Fonte: Blog da Folha
O ex-governador Mendonça Filho contesta as declarações do líder do PT na Câmara, Fernando Ferro, de que ele e o deputado federal Roberto Magalhães teriam que rever erros do passado em relação à privatização. “Não aceito maniqueísmo e muito menos manipulação de informações. Desafio o deputado a apresentar uma declaração minha defendendo a privatização da Chesf”, afirmou, ressaltando que o seu partido sempre defendeu a Chesf como uma estatal fundamental para o desenvolvimento da região.
“Este fato foi reconhecido publicamente pelo Sindicato e pelo próprio Ferro que foi obrigado a admitir que quando o Governo Federal iniciou a política de privatização, os então prefeito Roberto Magalhães e vice-presidente Marco Maciel se mobilizaram para retirar a Chesf do processo de privatização.
“Isso foi uma decisão de Governo, em função da união de todos e da luta de homens íntegros como Magalhães e Maciel. Ferro está desestabilizado pelo confronto entre a sua história de chesfiano e a posição de líder do PT”, provocou.
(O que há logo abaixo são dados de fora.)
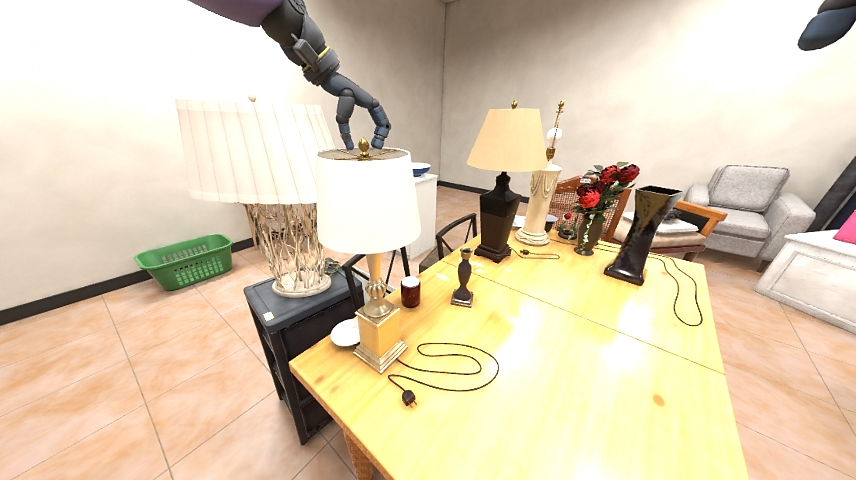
Mendonça atribui o "nervosismo" de Ferro a falta de posição política do Governo do PT em favor da Chesf, que avança para o esvaziamento da Chesf, gestado durante a administração da toda poderosa ministra de Minas e Energia, Dilma Roussef.
O ex-governador lembrou que o “stress” ao qual Ferro deve estar submetido o levou a gerar constrangimento no ato contra o esvaziamento da Chesf, hoje pela manhã, quando politizou a discussão, sendo inclusive “grosseiro” com os chesfianos, que estavam ali para defender a empresa e não ouvir “firulas”. “A Chesf é um patrimônio de Pernambuco, do Nordeste e do País. Isso é suficiente para unir todos nós. A empresa não é propriedade de Ferro, muito menos do PT”, alfinetou.
No ato, Mendonça propôs um movimento suprapartidário e de toda a sociedade civil para cobrar dos presidenciáveis José Serra, Dilma e Marina Silva, um compromisso com o fortalecimento da Chesf e do Nordeste. Segundo Mendonça, o Democratas, assim como todos os partidos de oposição, vão continuar defendendo a Chesf como patrimônio dos pernambucanos e do Nordeste.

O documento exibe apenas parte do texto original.